65      It is not disputed in the present case that, on the date of the close of the written part of the procedure before the Court, that is, on 9 August 2023, the Republic of Poland had neither adopted nor, therefore, communicated the laws, regulations and administrative provisions necessary for the transposition of Directive 2019/1937 into its domestic law. Accordingly, it must be held that that Member State persisted in its failure to fulfil obligations up to the time of the Court’s examination of the facts.

66      The Court therefore considers that the imposition of a daily penalty payment on the Republic of Poland, as sought by the Commission, is an appropriate financial means by which to ensure that that Member State puts a prompt end to the failure established and complies with its obligations under Directive 2019/1937. Conversely, since it cannot be ruled out that, on the date of the delivery of the judgment in the present case, that directive will have been transposed in full, it is appropriate to impose a penalty payment only in so far as the failure persists at the date of delivery of that judgment (see, by analogy, judgments of 25 February 2021, Commission v Spain (Personal Data Directive – Criminal law), C‑658/19, EU:C:2021:138, paragraph 61, and of 29 February 2024, Commission v Ireland (Audiovisual media services), C‑679/22, EU:C:2024:178, paragraph 91).

 The amount of the financial penalties

–       The method of determining the amount of the financial penalties

67      Under Article 260(3) TFEU, the Court alone has the power to impose a financial penalty on a Member State. However, in the context of proceedings brought on the basis of that provision, the Court has only a limited power to assess, since, where it finds that there is a failure to fulfil obligations, the Commission’s proposals are binding on it as to the nature of the financial penalty which the Court may impose and the maximum amount of the penalty which it may set (judgment of 13 January 2021, Commission v Slovenia (MiFID II), C‑628/18, EU:C:2021:1, paragraphs 49 and 51).
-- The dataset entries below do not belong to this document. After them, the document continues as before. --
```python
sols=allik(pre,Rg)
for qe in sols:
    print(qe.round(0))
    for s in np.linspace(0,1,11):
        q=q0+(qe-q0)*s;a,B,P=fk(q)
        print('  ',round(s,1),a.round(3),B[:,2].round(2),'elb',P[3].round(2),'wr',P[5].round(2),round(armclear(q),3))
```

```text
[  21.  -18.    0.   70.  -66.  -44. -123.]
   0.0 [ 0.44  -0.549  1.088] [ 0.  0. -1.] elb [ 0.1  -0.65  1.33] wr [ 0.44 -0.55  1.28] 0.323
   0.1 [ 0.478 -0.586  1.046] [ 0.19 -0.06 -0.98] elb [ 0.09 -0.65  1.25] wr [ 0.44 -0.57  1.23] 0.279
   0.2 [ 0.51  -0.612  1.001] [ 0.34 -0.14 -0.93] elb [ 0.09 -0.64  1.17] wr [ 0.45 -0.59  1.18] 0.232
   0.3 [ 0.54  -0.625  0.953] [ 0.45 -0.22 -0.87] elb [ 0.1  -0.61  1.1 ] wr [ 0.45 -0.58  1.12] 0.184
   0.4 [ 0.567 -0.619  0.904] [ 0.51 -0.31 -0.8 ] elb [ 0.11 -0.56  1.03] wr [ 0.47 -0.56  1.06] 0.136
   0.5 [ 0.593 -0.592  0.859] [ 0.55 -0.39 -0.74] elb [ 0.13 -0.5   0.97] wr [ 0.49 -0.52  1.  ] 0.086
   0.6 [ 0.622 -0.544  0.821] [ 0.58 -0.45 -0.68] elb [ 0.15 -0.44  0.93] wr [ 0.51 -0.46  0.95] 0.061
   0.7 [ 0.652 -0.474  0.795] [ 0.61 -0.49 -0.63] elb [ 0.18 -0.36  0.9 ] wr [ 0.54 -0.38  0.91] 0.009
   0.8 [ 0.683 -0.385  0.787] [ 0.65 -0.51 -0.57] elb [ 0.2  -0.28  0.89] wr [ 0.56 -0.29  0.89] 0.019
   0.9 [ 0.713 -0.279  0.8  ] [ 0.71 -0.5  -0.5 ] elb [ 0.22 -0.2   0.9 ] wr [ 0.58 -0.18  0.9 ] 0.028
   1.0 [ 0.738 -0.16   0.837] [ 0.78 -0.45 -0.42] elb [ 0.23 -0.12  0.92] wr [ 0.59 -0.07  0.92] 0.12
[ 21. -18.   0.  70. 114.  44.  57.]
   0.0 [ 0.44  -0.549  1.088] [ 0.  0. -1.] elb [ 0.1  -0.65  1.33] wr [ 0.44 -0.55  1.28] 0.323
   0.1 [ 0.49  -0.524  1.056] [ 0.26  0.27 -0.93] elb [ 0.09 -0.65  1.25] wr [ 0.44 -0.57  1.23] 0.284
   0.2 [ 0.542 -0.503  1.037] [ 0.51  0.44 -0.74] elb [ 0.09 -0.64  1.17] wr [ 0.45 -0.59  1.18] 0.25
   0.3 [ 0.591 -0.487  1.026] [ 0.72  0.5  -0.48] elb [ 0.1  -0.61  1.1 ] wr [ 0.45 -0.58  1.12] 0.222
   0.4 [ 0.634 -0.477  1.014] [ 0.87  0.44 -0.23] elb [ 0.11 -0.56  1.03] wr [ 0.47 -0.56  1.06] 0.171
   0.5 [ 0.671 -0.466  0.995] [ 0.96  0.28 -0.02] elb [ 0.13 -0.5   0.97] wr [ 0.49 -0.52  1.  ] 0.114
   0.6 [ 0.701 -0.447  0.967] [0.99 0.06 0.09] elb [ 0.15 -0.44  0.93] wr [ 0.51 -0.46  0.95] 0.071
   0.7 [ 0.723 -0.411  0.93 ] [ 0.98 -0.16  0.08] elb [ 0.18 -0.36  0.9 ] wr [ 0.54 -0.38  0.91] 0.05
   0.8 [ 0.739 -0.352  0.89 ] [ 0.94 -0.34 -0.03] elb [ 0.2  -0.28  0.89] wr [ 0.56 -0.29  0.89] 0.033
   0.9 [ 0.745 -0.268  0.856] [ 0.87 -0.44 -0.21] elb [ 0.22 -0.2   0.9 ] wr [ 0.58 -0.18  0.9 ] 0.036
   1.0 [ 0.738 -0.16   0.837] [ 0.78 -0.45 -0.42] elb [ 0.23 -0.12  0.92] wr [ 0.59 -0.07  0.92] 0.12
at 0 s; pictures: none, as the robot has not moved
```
68      In exercising its discretion in the matter, as delimited by the Commission’s proposals, it is for the Court, as recalled in paragraph 62 above, to fix the amount of the financial penalties imposed on a Member State pursuant to Article 260(3) TFEU, in an amount appropriate to the circumstances and proportionate to the failure to fulfil obligations. Relevant considerations in that respect include factors such as the seriousness of the failure to fulfil obligations, the length of time for which the failure has persisted and the relevant Member State’s ability to pay (judgments of 13 January 2021, Commission v Slovenia (MiFID II), C‑628/18, EU:C:2021:1, paragraph 74, and of 29 February 2024, Commission v Ireland (Audiovisual media services), C‑679/22, EU:C:2024:178, paragraphs 74 and 93).

69      That said, it should likewise be remembered that, in the context of that discretion, guidelines such as those in communications from the Commission, which set out mathematical variables as indicative rules, are not binding on the Court but rather contribute to ensuring that the Commission’s own actions are transparent, foreseeable and consistent with legal certainty when that institution makes proposals to the Court (see, to that effect, judgments of 11 December 2012, Commission v Spain, C‑610/10, EU:C:2012:781, paragraph 116, and of 20 January 2022, Commission v Greece (Recovery of State aid – Ferronickel), C‑51/20, EU:C:2022:36, paragraphs 95 and 110).

70      First, as regards the seriousness of the failure to fulfil obligations established, it follows from point 3.2 of the 2023 Communication that, according to the Commission, the failure to notify the measures transposing a directive adopted under a legislative procedure is always considered to be serious. Accordingly, that failure justifies the automatic application of a coefficient for seriousness of 10.

71      The Republic of Poland contests the level of that coefficient and the automatic nature of its application in the circumstances of the failure established.

72      In that regard, it should be borne in mind that the obligation to adopt measures for the purposes of ensuring that a directive is transposed in full and the obligation to notify those measures to the Commission are fundamental obligations incumbent on the Member States in order to ensure optimal effectiveness of EU law and that failure to fulfil those obligations must, therefore, be regarded as definitely serious (see, to that effect, judgment of 29 February 2024, Commission v Ireland (Audiovisual media services), C‑679/22, EU:C:2024:178, paragraph 75 and the case-law cited).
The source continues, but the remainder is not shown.